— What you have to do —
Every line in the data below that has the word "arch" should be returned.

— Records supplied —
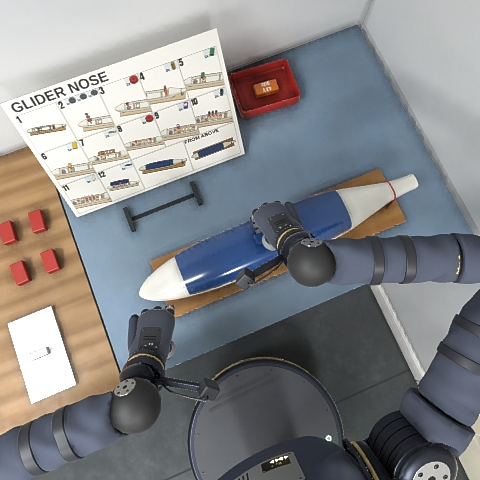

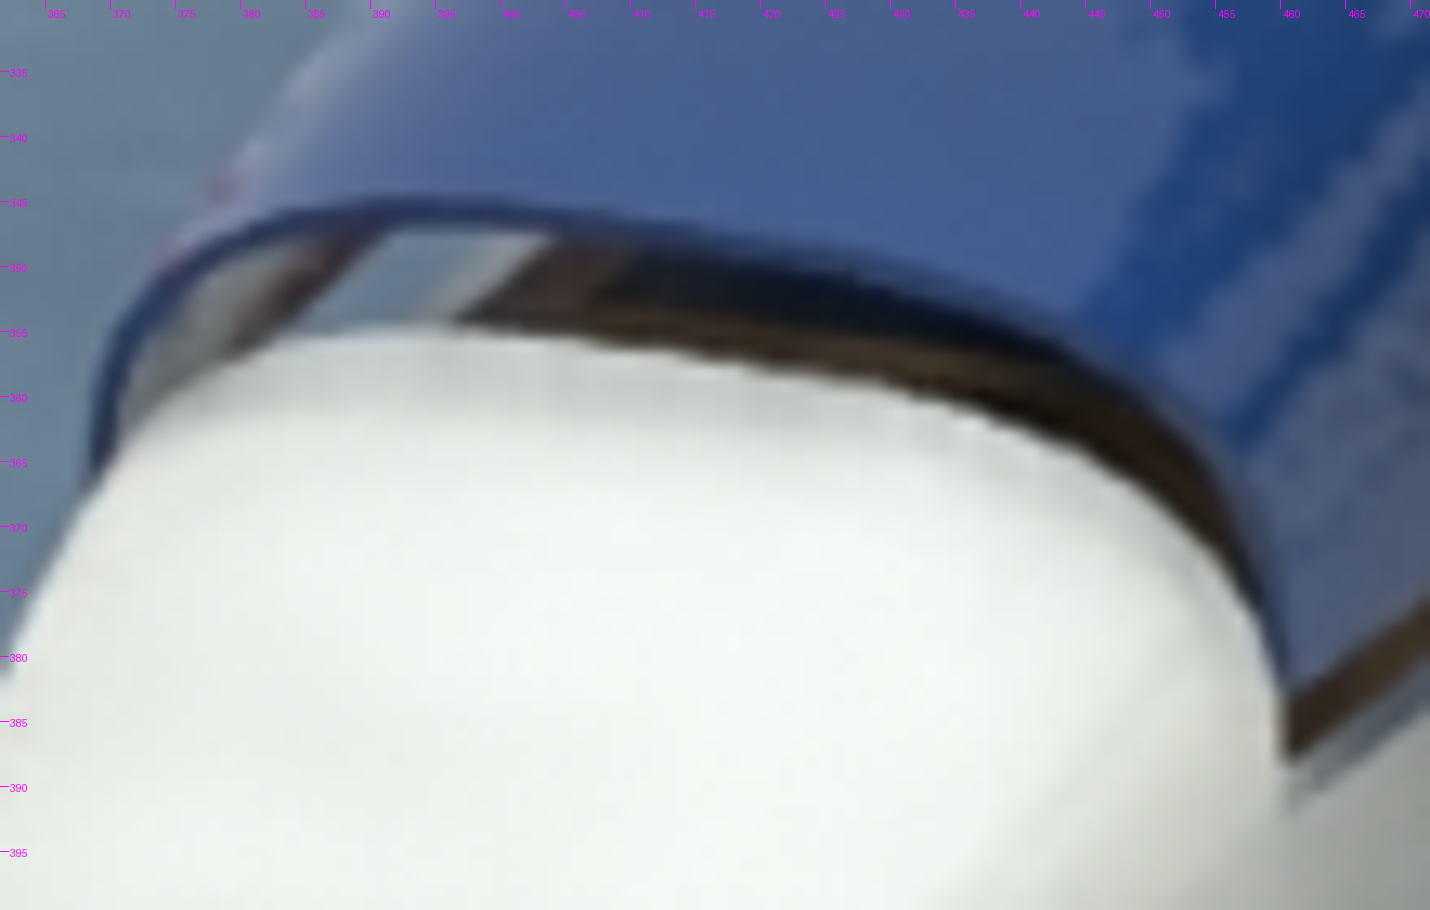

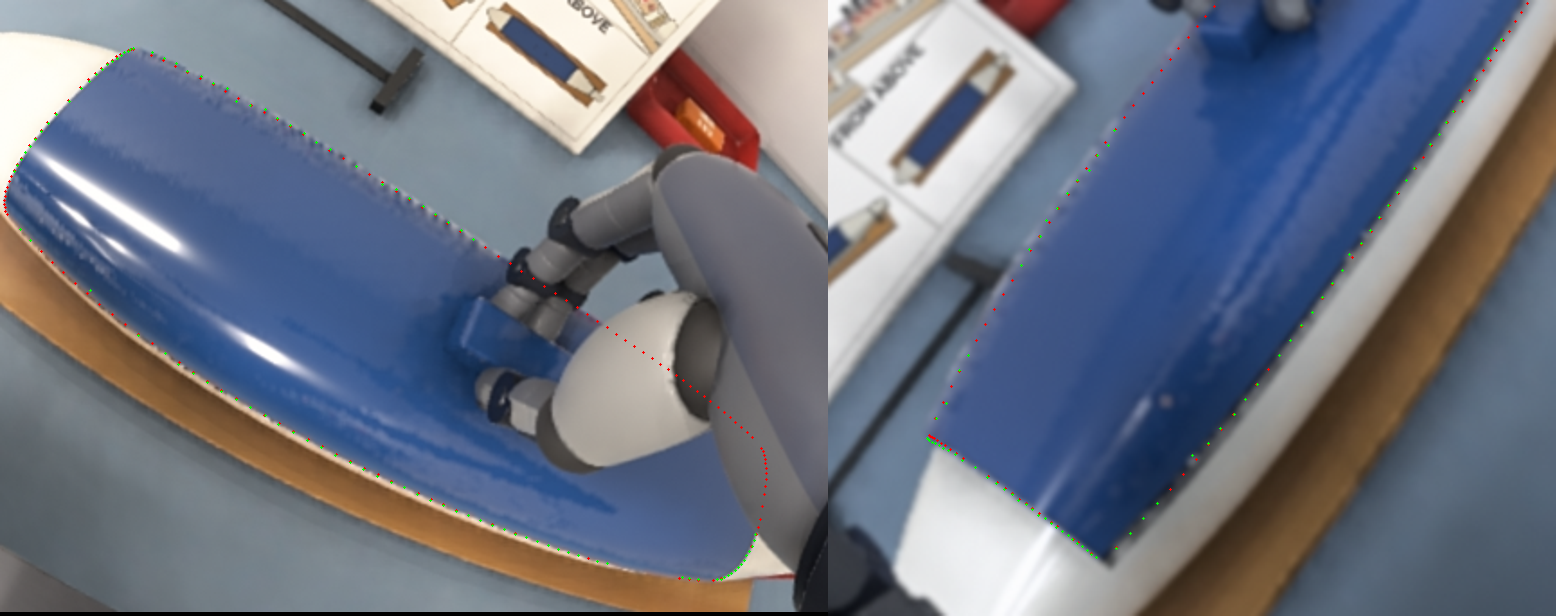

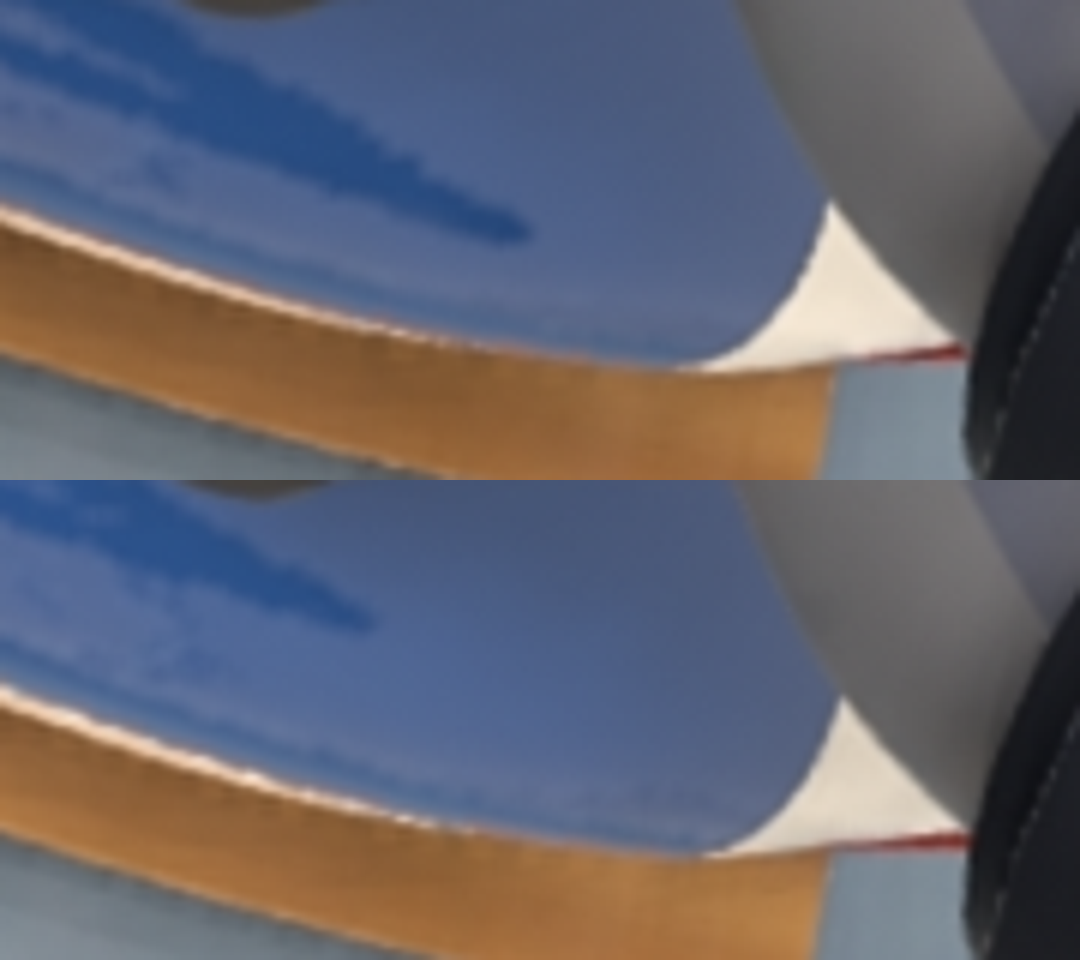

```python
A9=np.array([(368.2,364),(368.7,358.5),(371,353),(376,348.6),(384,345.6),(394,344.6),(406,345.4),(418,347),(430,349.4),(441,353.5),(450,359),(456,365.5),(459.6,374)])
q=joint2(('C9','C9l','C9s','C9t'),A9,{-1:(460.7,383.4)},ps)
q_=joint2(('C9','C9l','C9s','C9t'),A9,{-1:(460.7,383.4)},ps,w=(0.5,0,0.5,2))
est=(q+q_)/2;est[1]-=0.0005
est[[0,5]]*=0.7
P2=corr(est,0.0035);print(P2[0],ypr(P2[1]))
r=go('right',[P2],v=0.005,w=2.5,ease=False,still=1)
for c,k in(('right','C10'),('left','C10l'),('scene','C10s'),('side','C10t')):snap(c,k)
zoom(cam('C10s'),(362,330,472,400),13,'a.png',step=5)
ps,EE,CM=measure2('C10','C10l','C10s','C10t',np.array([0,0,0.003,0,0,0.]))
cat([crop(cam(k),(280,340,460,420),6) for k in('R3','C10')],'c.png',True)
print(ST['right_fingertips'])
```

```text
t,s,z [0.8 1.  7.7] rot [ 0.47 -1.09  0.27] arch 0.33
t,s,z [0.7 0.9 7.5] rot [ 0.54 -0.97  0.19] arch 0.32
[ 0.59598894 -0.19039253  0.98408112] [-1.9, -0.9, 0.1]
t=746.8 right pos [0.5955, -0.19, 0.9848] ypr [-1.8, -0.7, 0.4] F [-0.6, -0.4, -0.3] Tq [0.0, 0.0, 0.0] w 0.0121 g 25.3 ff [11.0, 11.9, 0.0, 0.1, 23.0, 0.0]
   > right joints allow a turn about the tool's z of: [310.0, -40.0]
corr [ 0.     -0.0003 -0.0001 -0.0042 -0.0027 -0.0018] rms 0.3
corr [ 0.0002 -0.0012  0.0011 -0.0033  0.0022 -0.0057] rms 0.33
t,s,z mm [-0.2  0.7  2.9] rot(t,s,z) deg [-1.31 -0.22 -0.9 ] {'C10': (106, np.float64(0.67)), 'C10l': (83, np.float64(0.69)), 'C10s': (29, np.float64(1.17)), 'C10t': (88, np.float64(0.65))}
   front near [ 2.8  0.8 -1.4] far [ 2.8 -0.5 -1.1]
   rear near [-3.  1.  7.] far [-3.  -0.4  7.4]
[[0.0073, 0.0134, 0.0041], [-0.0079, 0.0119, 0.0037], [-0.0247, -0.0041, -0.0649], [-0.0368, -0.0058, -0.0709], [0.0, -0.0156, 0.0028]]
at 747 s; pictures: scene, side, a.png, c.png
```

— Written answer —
t,s,z [0.8 1.  7.7] rot [ 0.47 -1.09  0.27] arch 0.33
t,s,z [0.7 0.9 7.5] rot [ 0.54 -0.97  0.19] arch 0.32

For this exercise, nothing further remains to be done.